Однако с фактами не поспоришь, его ласковая жёнушка действительно зеркалила его собственные эмоции, усугубляя эффект в разы. Причём по мере приближения срока родов, её силы росли с бешенной скоростью. Возможно, Кристина делала это неосознанно, и эмпатическая атака была просто инстинктивной защитной реакцией беременной женщины, пытавшейся оградить своё нерождённое дитя от шквала негатива, идущего от погружённого в депрессию мужа. Однако имелась и ненулевая вероятность того, что Кристина узнала о попытке неверного супруга вернуть свою любимую женщину и начала тупо мстить. Впрочем, причиной мести могла быть и смерть её любимой мамочки, в которой та несомненно могла винить своего супруга.
Осознав, что его подавленное состояние в значительной степени является наведённым, Рис даже обрадовался. В конце концов, от внешней агрессии ещё как-то можно было защититься, а вот против отравления собственным ядом противоядия не имелось. Наверное, ему следовало бы сразу выяснить отношения с зарвавшейся дамочкой, вообразившей, что сможет угробить эмпата его же оружием, но Риса сразу поразило, насколько мощным было ментальное воздействие, а потому он решил сначала выяснить истинную причину нападения, а уж потом предпринимать конкретные меры в плане самозащиты. Если причиной действительно была месть, то разговоры тут вряд ли бы помогли, тогда лучшим способом было просто расставание с озлобленной женой.
Чтобы иметь возможность пристальней присмотреться к агрессорше, Рис стал больше времени проводить дома, что по понятным причинам никак не улучшало его самочувствия. Зато Кристина буквально расцвела, и это было странно. Разве могла женщина, возненавидевшая своего мужа до такой степени, чтобы целенаправленно сводить его с ума, радоваться его обществу? Более того, Рис без труда определил, что его подавленное состояние Кристину искренне тревожит, и никакого злорадства она не испытывает. Поскольку он воспитывал свою приёмную дочь с четырёх лет, то никак не мог заподозрить её в хладнокровной диверсии. Свои эмоции Кристинка сроду скрывать не умела, да и не обладала она такой мощной эмпатией, чтобы справиться с его собственным врождённым талантом.
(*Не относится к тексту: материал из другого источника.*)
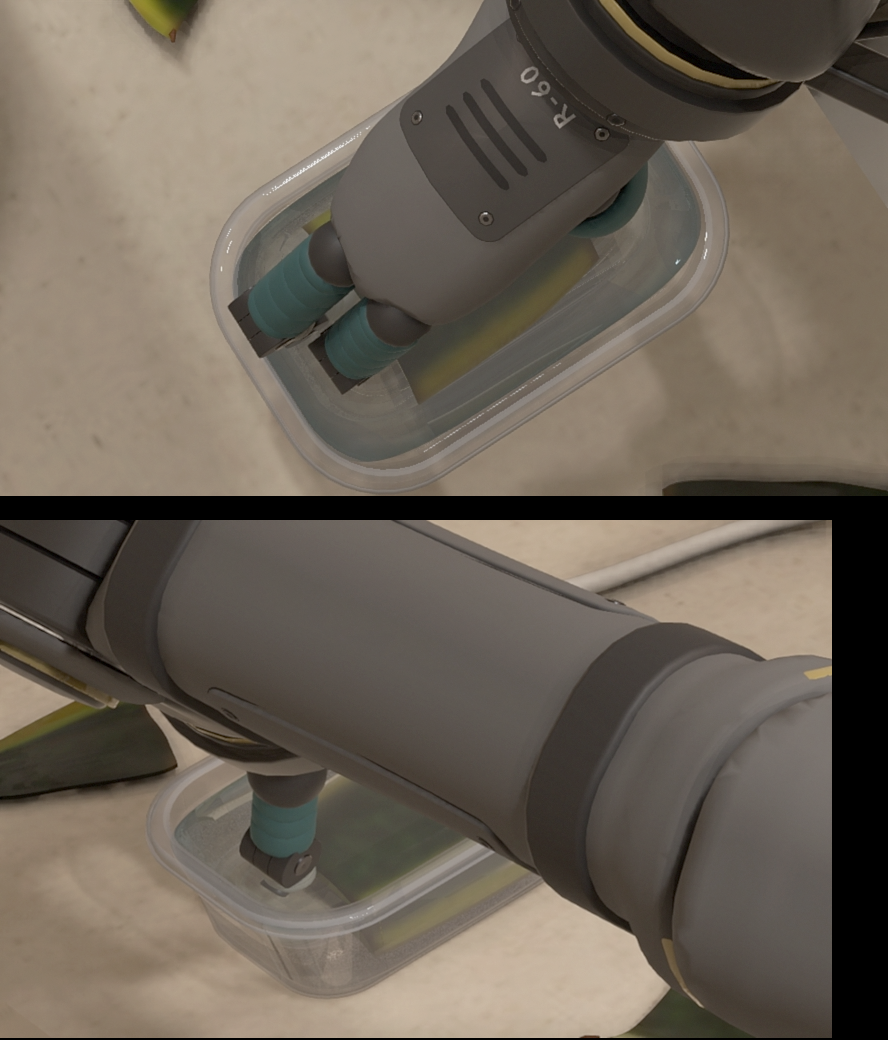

– Это ребёнок,– внезапно осенило ошарашенного столь неординарным выводом детектива. – Вот почему я не ощущаю агрессивного персонального фона. Этот кусочек плоти пока не умеет испытывать и излучать собственные эмоции, только зеркалить чужие. Им управляет не ненависть, а тупой инстинкт выживания.
Увы, ситуацию это никак не улучшало, напротив, сделало её совсем безысходной. Если со взрослым человеком ещё можно было как-то договориться, то с нерождённой дочкой разговаривать было бессмысленно. Да и какие претензии можно было бы предъявить этому зародышу жизни, который просто защищал себя и свою маму. То, что при этом малышка убивала своего отца, вряд ли могло бы послужить для неё весомым аргументом, в конце концов, откуда ей было знать о вкладе Риса в своё рождение. Этот мрачный мизантроп, ненавидевший свою жену, был для неё просто чужаком, пытавшимся навредить той, от кого зависела её жизнь.